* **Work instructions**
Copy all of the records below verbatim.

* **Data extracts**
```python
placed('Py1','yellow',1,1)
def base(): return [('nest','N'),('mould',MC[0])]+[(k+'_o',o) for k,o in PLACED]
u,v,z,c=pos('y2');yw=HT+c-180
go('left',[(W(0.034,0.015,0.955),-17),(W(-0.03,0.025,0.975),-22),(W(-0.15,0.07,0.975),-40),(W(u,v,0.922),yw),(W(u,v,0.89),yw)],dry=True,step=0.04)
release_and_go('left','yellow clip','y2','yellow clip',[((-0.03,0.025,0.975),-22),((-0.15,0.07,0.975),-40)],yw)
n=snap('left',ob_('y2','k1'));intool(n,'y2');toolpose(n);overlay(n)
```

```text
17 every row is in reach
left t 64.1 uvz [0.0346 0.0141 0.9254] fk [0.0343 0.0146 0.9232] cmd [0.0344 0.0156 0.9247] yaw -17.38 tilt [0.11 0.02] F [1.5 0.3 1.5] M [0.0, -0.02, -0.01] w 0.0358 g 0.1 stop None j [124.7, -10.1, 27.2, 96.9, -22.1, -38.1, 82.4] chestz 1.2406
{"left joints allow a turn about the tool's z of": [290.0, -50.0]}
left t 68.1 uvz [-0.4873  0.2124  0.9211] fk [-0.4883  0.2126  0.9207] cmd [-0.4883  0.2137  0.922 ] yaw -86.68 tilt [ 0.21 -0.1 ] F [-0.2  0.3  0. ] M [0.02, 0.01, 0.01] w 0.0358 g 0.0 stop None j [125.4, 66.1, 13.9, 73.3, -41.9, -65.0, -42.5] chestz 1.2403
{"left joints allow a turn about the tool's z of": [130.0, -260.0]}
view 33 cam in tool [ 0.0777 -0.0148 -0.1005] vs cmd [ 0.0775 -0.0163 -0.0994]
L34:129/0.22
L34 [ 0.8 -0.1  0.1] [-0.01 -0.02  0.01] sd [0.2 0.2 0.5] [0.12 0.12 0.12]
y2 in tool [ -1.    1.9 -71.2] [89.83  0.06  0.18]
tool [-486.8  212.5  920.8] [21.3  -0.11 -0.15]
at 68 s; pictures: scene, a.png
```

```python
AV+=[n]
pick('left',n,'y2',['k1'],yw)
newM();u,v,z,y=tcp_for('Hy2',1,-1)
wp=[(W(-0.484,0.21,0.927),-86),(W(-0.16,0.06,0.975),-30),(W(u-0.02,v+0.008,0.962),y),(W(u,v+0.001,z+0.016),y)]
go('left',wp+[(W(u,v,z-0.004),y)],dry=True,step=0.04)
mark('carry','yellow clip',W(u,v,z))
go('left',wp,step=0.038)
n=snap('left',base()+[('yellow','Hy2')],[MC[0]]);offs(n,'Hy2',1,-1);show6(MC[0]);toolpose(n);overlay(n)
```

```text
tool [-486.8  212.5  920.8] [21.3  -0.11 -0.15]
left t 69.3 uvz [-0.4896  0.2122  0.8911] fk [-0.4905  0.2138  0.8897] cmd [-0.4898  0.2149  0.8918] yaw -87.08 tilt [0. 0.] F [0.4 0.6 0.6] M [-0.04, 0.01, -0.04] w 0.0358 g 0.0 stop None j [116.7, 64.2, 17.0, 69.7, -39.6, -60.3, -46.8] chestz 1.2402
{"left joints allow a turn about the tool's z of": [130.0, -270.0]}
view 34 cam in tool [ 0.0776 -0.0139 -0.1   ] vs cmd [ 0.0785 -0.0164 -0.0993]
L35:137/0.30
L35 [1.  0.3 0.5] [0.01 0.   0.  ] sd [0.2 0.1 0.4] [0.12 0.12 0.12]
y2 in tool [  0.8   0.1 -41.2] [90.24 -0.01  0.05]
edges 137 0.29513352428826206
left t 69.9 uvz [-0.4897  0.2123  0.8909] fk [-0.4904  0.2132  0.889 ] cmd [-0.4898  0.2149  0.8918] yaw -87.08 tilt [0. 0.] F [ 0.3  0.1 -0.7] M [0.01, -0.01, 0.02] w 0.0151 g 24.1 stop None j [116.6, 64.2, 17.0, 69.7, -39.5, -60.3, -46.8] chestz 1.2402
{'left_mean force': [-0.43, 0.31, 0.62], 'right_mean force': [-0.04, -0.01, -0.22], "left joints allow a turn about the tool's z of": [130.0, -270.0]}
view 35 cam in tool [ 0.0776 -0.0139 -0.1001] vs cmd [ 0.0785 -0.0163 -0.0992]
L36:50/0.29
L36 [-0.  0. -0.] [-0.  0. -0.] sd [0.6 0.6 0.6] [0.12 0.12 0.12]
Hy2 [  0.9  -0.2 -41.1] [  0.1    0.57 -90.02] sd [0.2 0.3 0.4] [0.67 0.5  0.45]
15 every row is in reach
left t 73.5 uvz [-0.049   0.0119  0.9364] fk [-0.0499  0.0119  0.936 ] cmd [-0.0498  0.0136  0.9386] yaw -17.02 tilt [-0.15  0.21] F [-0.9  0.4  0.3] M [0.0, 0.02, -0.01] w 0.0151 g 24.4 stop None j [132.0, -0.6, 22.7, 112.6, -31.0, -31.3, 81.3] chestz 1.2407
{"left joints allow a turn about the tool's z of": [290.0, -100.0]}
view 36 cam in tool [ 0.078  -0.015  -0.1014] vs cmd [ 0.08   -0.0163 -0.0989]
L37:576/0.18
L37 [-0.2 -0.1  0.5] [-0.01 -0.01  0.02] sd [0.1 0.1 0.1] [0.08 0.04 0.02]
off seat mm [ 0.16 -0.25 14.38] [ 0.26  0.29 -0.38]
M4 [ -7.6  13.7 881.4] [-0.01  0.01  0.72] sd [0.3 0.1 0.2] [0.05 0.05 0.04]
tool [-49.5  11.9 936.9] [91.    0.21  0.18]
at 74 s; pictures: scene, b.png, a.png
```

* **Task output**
```python
placed('Py1','yellow',1,1)
def base(): return [('nest','N'),('mould',MC[0])]+[(k+'_o',o) for k,o in PLACED]
u,v,z,c=pos('y2');yw=HT+c-180
go('left',[(W(0.034,0.015,0.955),-17),(W(-0.03,0.025,0.975),-22),(W(-0.15,0.07,0.975),-40),(W(u,v,0.922),yw),(W(u,v,0.89),yw)],dry=True,step=0.04)
release_and_go('left','yellow clip','y2','yellow clip',[((-0.03,0.025,0.975),-22),((-0.15,0.07,0.975),-40)],yw)
n=snap('left',ob_('y2','k1'));intool(n,'y2');toolpose(n);overlay(n)
```

```text
17 every row is in reach
left t 64.1 uvz [0.0346 0.0141 0.9254] fk [0.0343 0.0146 0.9232] cmd [0.0344 0.0156 0.9247] yaw -17.38 tilt [0.11 0.02] F [1.5 0.3 1.5] M [0.0, -0.02, -0.01] w 0.0358 g 0.1 stop None j [124.7, -10.1, 27.2, 96.9, -22.1, -38.1, 82.4] chestz 1.2406
{"left joints allow a turn about the tool's z of": [290.0, -50.0]}
left t 68.1 uvz [-0.4873  0.2124  0.9211] fk [-0.4883  0.2126  0.9207] cmd [-0.4883  0.2137  0.922 ] yaw -86.68 tilt [ 0.21 -0.1 ] F [-0.2  0.3  0. ] M [0.02, 0.01, 0.01] w 0.0358 g 0.0 stop None j [125.4, 66.1, 13.9, 73.3, -41.9, -65.0, -42.5] chestz 1.2403
{"left joints allow a turn about the tool's z of": [130.0, -260.0]}
view 33 cam in tool [ 0.0777 -0.0148 -0.1005] vs cmd [ 0.0775 -0.0163 -0.0994]
L34:129/0.22
L34 [ 0.8 -0.1  0.1] [-0.01 -0.02  0.01] sd [0.2 0.2 0.5] [0.12 0.12 0.12]
y2 in tool [ -1.    1.9 -71.2] [89.83  0.06  0.18]
tool [-486.8  212.5  920.8] [21.3  -0.11 -0.15]
at 68 s; pictures: scene, a.png
```

```python
AV+=[n]
pick('left',n,'y2',['k1'],yw)
newM();u,v,z,y=tcp_for('Hy2',1,-1)
wp=[(W(-0.484,0.21,0.927),-86),(W(-0.16,0.06,0.975),-30),(W(u-0.02,v+0.008,0.962),y),(W(u,v+0.001,z+0.016),y)]
go('left',wp+[(W(u,v,z-0.004),y)],dry=True,step=0.04)
mark('carry','yellow clip',W(u,v,z))
go('left',wp,step=0.038)
n=snap('left',base()+[('yellow','Hy2')],[MC[0]]);offs(n,'Hy2',1,-1);show6(MC[0]);toolpose(n);overlay(n)
```

```text
tool [-486.8  212.5  920.8] [21.3  -0.11 -0.15]
left t 69.3 uvz [-0.4896  0.2122  0.8911] fk [-0.4905  0.2138  0.8897] cmd [-0.4898  0.2149  0.8918] yaw -87.08 tilt [0. 0.] F [0.4 0.6 0.6] M [-0.04, 0.01, -0.04] w 0.0358 g 0.0 stop None j [116.7, 64.2, 17.0, 69.7, -39.6, -60.3, -46.8] chestz 1.2402
{"left joints allow a turn about the tool's z of": [130.0, -270.0]}
view 34 cam in tool [ 0.0776 -0.0139 -0.1   ] vs cmd [ 0.0785 -0.0164 -0.0993]
L35:137/0.30
L35 [1.  0.3 0.5] [0.01 0.   0.  ] sd [0.2 0.1 0.4] [0.12 0.12 0.12]
y2 in tool [  0.8   0.1 -41.2] [90.24 -0.01  0.05]
edges 137 0.29513352428826206
left t 69.9 uvz [-0.4897  0.2123  0.8909] fk [-0.4904  0.2132  0.889 ] cmd [-0.4898  0.2149  0.8918] yaw -87.08 tilt [0. 0.] F [ 0.3  0.1 -0.7] M [0.01, -0.01, 0.02] w 0.0151 g 24.1 stop None j [116.6, 64.2, 17.0, 69.7, -39.5, -60.3, -46.8] chestz 1.2402
{'left_mean force': [-0.43, 0.31, 0.62], 'right_mean force': [-0.04, -0.01, -0.22], "left joints allow a turn about the tool's z of": [130.0, -270.0]}
view 35 cam in tool [ 0.0776 -0.0139 -0.1001] vs cmd [ 0.0785 -0.0163 -0.0992]
L36:50/0.29
L36 [-0.  0. -0.] [-0.  0. -0.] sd [0.6 0.6 0.6] [0.12 0.12 0.12]
Hy2 [  0.9  -0.2 -41.1] [  0.1    0.57 -90.02] sd [0.2 0.3 0.4] [0.67 0.5  0.45]
15 every row is in reach
left t 73.5 uvz [-0.049   0.0119  0.9364] fk [-0.0499  0.0119  0.936 ] cmd [-0.0498  0.0136  0.9386] yaw -17.02 tilt [-0.15  0.21] F [-0.9  0.4  0.3] M [0.0, 0.02, -0.01] w 0.0151 g 24.4 stop None j [132.0, -0.6, 22.7, 112.6, -31.0, -31.3, 81.3] chestz 1.2407
{"left joints allow a turn about the tool's z of": [290.0, -100.0]}
view 36 cam in tool [ 0.078  -0.015  -0.1014] vs cmd [ 0.08   -0.0163 -0.0989]
L37:576/0.18
L37 [-0.2 -0.1  0.5] [-0.01 -0.01  0.02] sd [0.1 0.1 0.1] [0.08 0.04 0.02]
off seat mm [ 0.16 -0.25 14.38] [ 0.26  0.29 -0.38]
M4 [ -7.6  13.7 881.4] [-0.01  0.01  0.72] sd [0.3 0.1 0.2] [0.05 0.05 0.04]
tool [-49.5  11.9 936.9] [91.    0.21  0.18]
at 74 s; pictures: scene, b.png, a.png
```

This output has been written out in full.